Culture

En deux ans, je suis passé de Morrissey à Mahler

Temps de lecture : 3 min

[BLOG You Will Never Hate Alone] Hier encore, je ne jurais que par les Smiths et Joy Division. Aujourd'hui, j'en pince pour Brahms et Schumann. Quelle déchéance.

Quand on m'annonce la venue d'Itzahk Pearlman, c'est tout juste si je ne dois pas prendre un Valium pour calmer mon excitation. Grande salle de la Philharmonie de Paris. | Jean-Pierre Dalbéra via Flickr
Quand on m'annonce la venue d'Itzahk Pearlman, c'est tout juste si je ne dois pas prendre un Valium pour calmer mon excitation. Grande salle de la Philharmonie de Paris. | Jean-Pierre Dalbéra via Flickr

Si jamais je doutais de ne plus être de la première jeunesse, un simple coup d'œil à mes listes musicales suffirait pour m'en convaincre. Là où jadis les Smiths cohabitaient avec Joy Division, désormais c'est Brahms qui tient compagnie à Mahler. Lloyd Cole et Bob Dylan sont allés se rhabiller, Leonard Cohen n'en finit pas de chanter pour les morts et tous les autres groupes de ma jeunesse anglaise ou écossaise –Belle and Sebastian, Echo and the Bunnymen, The Waterboys, etc.– ne m'ont plus donné de leurs nouvelles depuis des lustres.

L'autre jour, Morrissey est passé en ville, c'est tout juste si j'ai cherché à me procurer des places. De toutes les façons, le lendemain j'étais convoqué pour assister à la Neuvième de Beethoven, tu penses comme papy allait se coucher tard. Non, cette fois, c'est bien la fin, je suis entré dans cet âge de glace où mes passions d'hier m'apparaissent comme désuètes, et même parfois –comble du snobisme– vaguement honteuses.

Tout juste si au nom de Salzbourg ou de Bayreuth, je ne commence pas à avoir des érections.
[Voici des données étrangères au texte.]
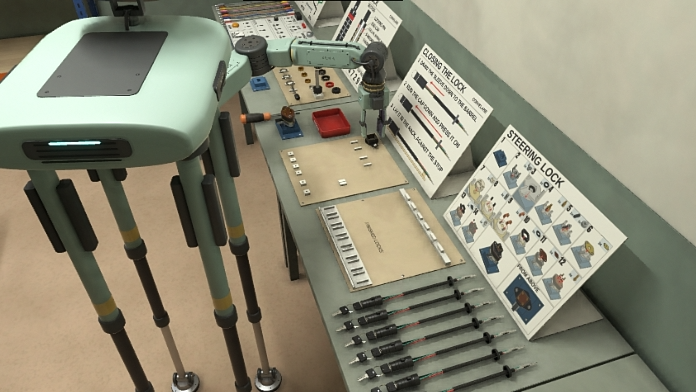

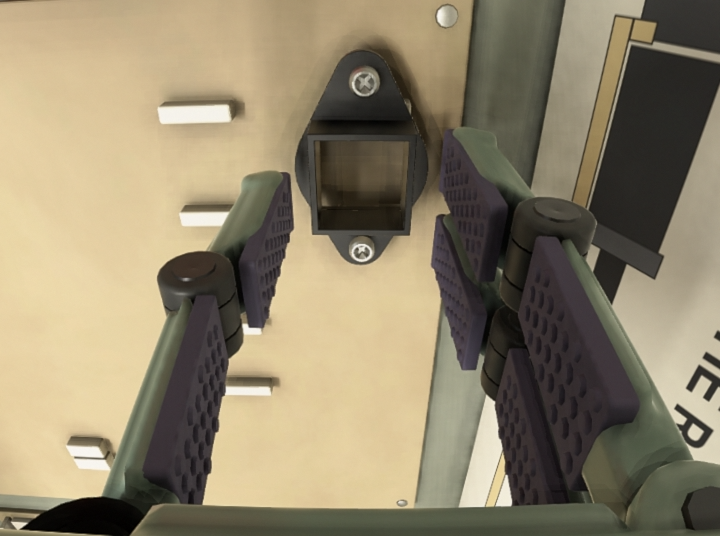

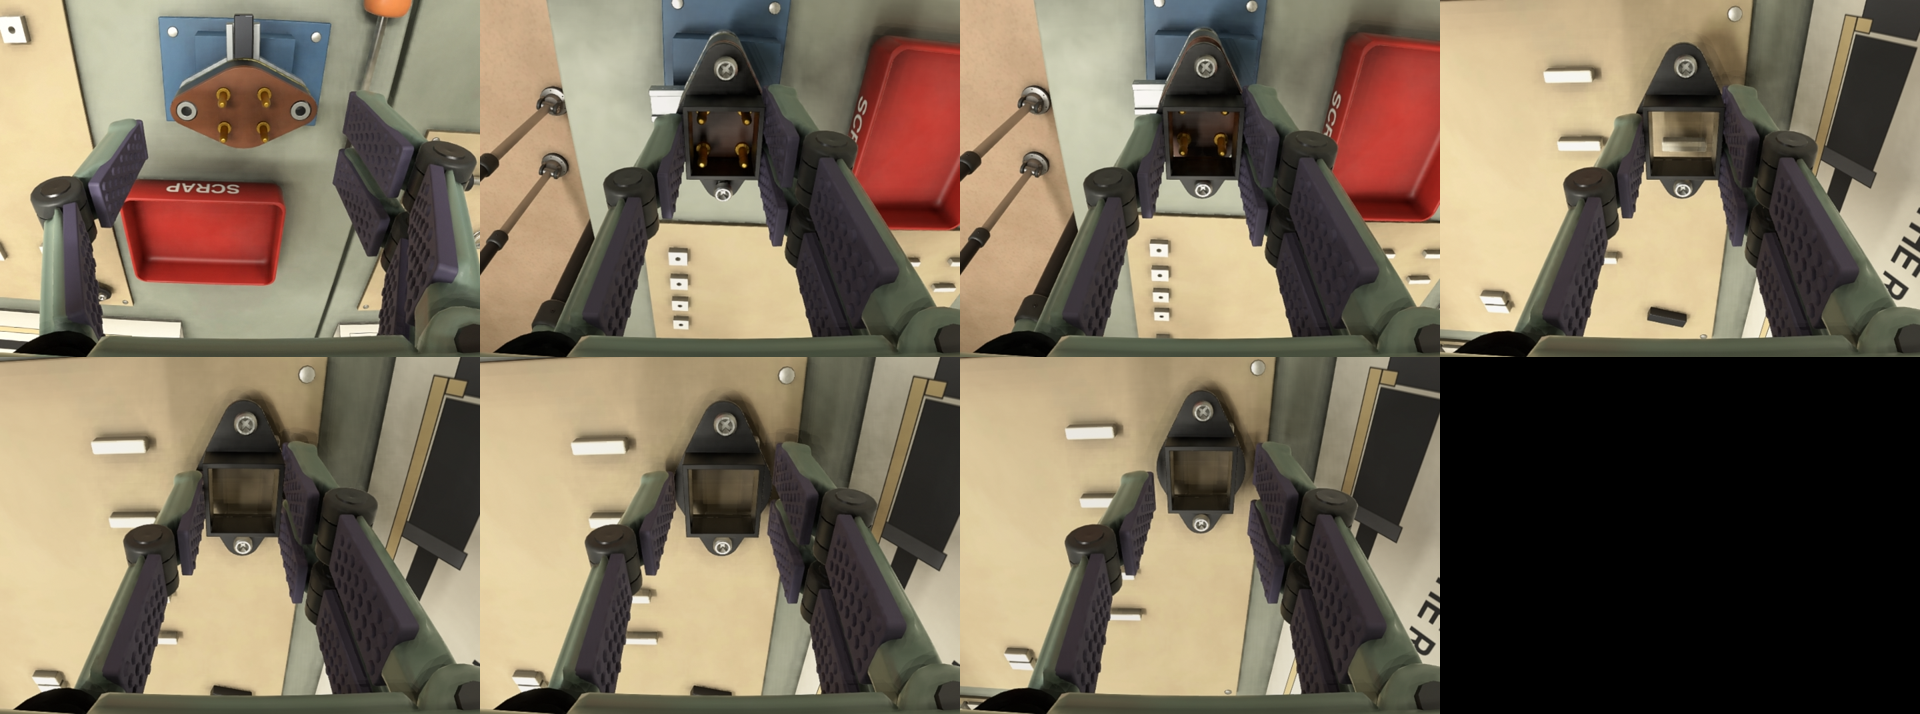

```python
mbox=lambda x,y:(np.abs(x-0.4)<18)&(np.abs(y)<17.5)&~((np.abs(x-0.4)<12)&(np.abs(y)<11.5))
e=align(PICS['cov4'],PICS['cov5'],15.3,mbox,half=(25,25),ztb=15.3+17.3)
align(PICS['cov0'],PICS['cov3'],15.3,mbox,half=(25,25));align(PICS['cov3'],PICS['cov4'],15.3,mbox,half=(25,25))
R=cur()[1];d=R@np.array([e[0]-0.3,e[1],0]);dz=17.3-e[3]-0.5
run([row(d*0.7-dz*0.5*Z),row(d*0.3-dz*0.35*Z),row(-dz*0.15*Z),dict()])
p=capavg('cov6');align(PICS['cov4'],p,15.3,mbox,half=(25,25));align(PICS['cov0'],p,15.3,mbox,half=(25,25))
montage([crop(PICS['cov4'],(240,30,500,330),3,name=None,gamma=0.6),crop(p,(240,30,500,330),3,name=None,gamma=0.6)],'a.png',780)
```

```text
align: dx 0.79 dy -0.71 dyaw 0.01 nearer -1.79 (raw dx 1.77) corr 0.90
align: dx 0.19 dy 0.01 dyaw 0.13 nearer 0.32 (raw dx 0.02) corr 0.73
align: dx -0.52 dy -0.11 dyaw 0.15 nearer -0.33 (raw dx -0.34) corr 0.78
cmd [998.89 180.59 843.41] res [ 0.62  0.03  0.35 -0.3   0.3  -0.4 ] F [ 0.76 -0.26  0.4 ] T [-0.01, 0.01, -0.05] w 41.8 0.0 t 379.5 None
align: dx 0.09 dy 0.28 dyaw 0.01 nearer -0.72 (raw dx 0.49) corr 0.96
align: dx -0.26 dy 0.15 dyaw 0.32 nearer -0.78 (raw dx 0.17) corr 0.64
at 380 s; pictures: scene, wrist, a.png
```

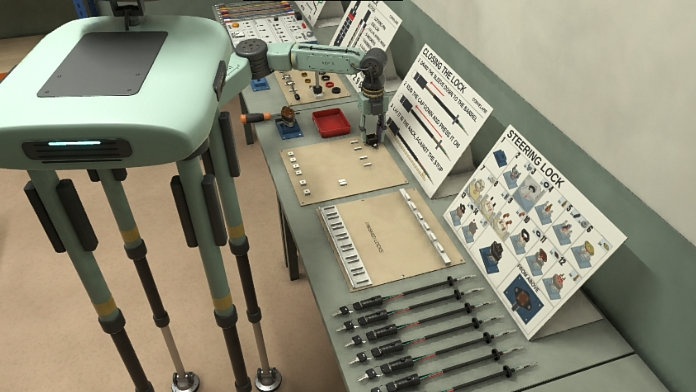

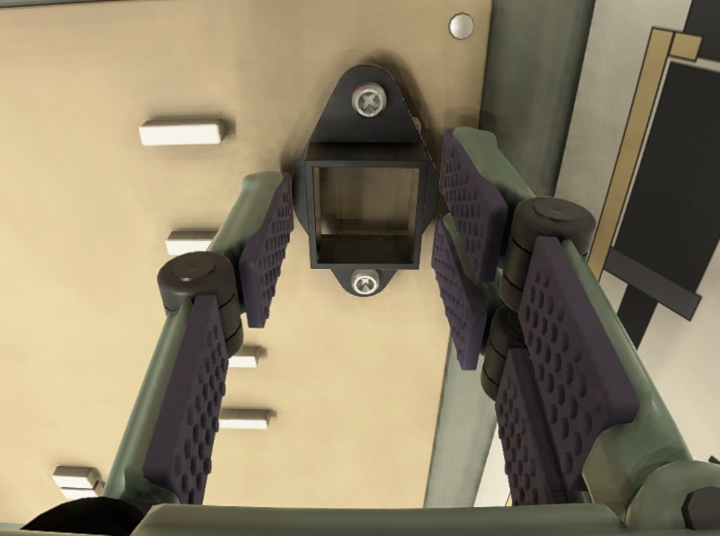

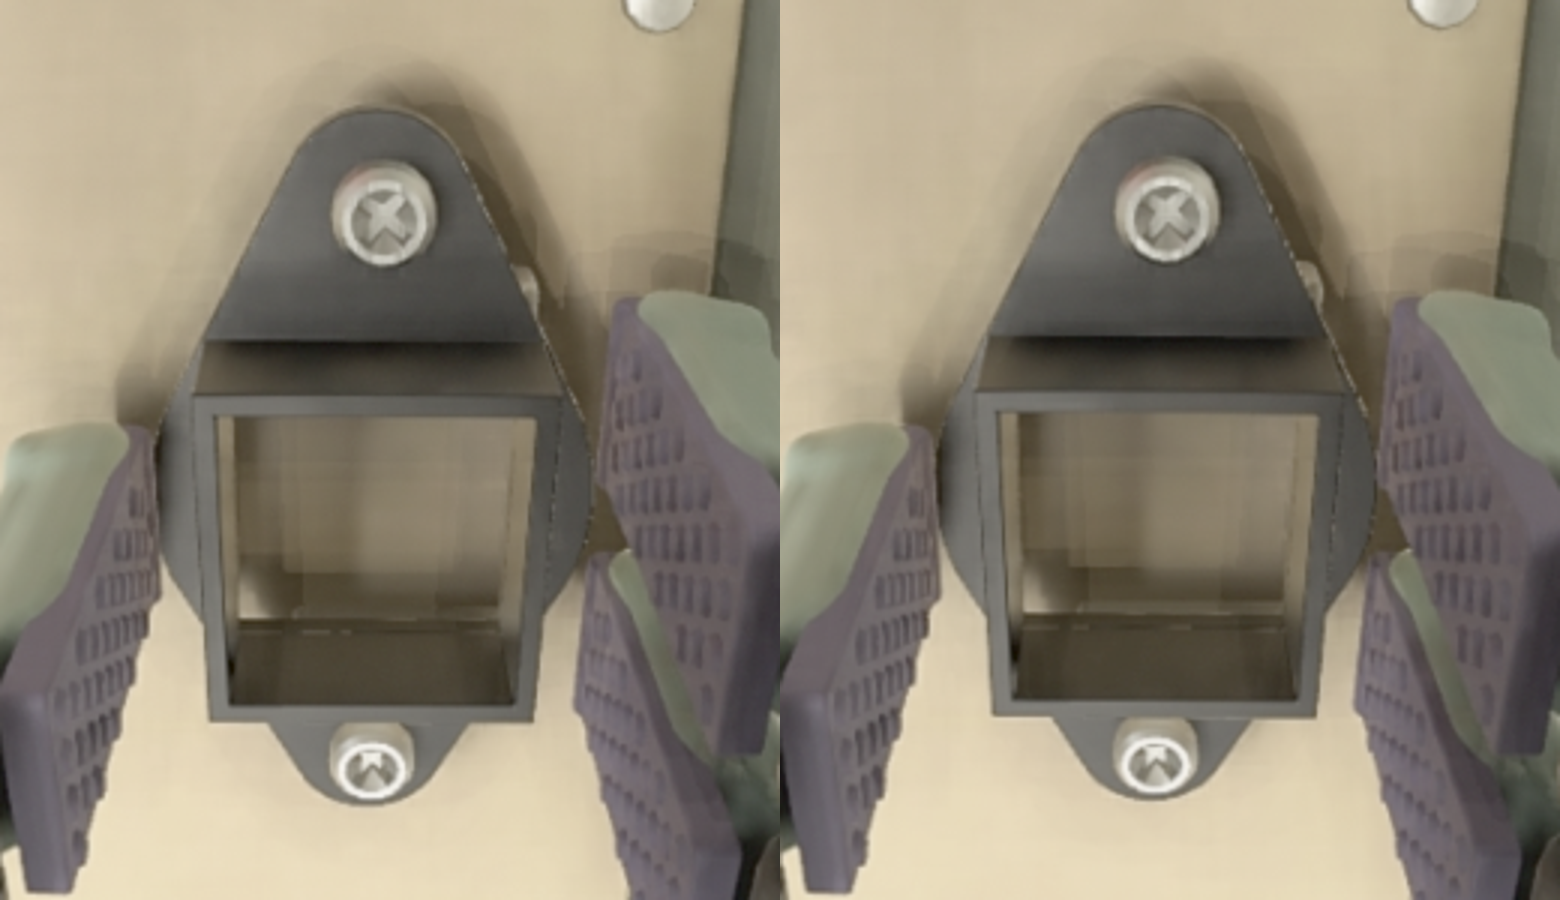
Pitoyable. J'assiste à des concerts où je suis parfois le plus jeune, parmi quelques vétérans dégarnis dont bientôt je viendrai garnir les rangs. J'applaudis sans siffler, j'intime le silence si derrière moi des insolent·es se mettent à chuchoter et j'appréhende déjà le jour où le concert une fois fini –La Symphonie du Nouveau Monde j'irai au vestiaire récupérer mon manteau.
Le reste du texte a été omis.